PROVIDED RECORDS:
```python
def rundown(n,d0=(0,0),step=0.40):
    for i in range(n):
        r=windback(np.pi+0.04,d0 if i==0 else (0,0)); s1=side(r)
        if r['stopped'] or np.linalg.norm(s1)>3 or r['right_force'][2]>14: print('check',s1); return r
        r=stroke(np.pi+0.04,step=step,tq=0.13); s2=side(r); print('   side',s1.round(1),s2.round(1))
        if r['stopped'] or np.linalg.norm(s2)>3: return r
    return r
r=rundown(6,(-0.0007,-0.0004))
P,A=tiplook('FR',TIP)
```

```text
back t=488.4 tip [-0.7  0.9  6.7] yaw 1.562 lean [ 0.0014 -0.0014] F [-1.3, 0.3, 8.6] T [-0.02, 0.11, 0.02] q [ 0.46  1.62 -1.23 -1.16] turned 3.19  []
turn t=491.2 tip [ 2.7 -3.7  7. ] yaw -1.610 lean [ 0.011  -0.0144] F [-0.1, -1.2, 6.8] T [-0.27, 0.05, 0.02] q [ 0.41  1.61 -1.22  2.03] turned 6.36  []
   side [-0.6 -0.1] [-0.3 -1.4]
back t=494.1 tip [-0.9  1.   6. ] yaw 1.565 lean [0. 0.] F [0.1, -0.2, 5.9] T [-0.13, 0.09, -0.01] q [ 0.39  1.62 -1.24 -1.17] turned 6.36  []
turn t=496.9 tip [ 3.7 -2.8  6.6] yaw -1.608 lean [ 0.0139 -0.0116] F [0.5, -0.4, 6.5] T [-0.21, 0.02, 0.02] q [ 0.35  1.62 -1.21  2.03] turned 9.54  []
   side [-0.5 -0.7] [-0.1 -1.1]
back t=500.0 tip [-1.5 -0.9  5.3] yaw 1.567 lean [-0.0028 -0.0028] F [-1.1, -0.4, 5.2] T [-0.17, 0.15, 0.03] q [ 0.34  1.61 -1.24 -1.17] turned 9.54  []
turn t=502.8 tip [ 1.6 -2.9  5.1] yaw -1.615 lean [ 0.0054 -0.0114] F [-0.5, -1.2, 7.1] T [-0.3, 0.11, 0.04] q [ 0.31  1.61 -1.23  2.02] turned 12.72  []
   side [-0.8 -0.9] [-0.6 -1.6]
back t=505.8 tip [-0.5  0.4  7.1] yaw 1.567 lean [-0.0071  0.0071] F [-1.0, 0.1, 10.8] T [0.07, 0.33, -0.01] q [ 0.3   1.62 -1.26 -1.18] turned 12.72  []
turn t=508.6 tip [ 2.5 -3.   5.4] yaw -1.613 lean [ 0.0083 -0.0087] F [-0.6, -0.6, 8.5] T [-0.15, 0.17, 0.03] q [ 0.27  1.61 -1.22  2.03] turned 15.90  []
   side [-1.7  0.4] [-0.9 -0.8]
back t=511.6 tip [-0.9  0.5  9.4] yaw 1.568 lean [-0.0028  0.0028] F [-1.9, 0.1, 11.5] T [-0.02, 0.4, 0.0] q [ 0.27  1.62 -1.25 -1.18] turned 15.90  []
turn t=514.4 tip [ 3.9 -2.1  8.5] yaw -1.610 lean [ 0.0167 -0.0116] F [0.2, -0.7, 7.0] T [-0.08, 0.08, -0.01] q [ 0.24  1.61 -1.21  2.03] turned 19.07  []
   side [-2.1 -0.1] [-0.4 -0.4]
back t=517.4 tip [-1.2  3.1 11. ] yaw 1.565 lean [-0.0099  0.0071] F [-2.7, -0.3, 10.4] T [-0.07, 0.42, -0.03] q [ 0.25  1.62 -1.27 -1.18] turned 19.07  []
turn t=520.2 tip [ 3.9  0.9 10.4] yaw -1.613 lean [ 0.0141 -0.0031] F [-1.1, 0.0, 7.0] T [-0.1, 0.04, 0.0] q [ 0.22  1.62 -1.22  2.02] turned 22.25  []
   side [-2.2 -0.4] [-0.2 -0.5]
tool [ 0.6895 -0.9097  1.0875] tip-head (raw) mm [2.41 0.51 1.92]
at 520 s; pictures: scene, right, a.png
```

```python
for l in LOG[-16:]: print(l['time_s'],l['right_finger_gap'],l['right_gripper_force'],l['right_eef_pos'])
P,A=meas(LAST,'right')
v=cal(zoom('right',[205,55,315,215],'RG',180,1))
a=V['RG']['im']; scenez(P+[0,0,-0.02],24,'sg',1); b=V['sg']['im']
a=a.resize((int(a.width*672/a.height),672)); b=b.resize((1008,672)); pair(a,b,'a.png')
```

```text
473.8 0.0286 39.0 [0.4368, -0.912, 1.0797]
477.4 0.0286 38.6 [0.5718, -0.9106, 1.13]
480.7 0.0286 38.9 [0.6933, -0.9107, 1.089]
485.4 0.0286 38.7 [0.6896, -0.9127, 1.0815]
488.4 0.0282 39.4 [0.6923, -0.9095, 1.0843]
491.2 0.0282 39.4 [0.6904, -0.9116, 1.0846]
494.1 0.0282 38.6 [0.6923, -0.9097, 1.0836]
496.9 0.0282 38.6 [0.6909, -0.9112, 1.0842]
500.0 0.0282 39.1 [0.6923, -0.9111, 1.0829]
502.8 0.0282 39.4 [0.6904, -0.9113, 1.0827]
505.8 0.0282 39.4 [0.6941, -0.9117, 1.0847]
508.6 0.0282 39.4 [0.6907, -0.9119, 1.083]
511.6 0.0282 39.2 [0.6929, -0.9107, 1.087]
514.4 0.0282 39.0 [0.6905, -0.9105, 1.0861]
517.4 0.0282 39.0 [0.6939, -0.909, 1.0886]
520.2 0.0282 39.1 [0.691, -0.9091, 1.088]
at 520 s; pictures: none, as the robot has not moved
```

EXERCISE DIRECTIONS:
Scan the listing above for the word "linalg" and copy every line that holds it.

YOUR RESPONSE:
        if r['stopped'] or np.linalg.norm(s1)>3 or r['right_force'][2]>14: print('check',s1); return r
        if r['stopped'] or np.linalg.norm(s2)>3: return r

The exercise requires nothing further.